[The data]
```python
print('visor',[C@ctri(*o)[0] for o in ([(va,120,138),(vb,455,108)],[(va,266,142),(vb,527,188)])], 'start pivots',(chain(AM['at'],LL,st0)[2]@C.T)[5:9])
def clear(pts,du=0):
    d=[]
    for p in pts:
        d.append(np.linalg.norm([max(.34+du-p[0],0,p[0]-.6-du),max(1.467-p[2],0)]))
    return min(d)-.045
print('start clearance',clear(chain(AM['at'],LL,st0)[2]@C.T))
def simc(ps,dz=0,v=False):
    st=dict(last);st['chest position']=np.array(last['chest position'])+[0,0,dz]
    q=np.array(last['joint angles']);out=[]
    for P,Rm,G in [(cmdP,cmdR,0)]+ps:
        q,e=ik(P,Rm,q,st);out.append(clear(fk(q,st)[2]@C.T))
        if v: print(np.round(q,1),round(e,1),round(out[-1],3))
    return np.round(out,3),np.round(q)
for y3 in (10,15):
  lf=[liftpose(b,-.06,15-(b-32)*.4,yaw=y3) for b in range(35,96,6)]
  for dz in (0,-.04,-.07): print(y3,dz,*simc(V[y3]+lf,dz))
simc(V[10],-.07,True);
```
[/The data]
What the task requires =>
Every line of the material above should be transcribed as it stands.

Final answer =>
```python
print('visor',[C@ctri(*o)[0] for o in ([(va,120,138),(vb,455,108)],[(va,266,142),(vb,527,188)])], 'start pivots',(chain(AM['at'],LL,st0)[2]@C.T)[5:9])
def clear(pts,du=0):
    d=[]
    for p in pts:
        d.append(np.linalg.norm([max(.34+du-p[0],0,p[0]-.6-du),max(1.467-p[2],0)]))
    return min(d)-.045
print('start clearance',clear(chain(AM['at'],LL,st0)[2]@C.T))
def simc(ps,dz=0,v=False):
    st=dict(last);st['chest position']=np.array(last['chest position'])+[0,0,dz]
    q=np.array(last['joint angles']);out=[]
    for P,Rm,G in [(cmdP,cmdR,0)]+ps:
        q,e=ik(P,Rm,q,st);out.append(clear(fk(q,st)[2]@C.T))
        if v: print(np.round(q,1),round(e,1),round(out[-1],3))
    return np.round(out,3),np.round(q)
for y3 in (10,15):
  lf=[liftpose(b,-.06,15-(b-32)*.4,yaw=y3) for b in range(35,96,6)]
  for dz in (0,-.04,-.07): print(y3,dz,*simc(V[y3]+lf,dz))
simc(V[10],-.07,True);
```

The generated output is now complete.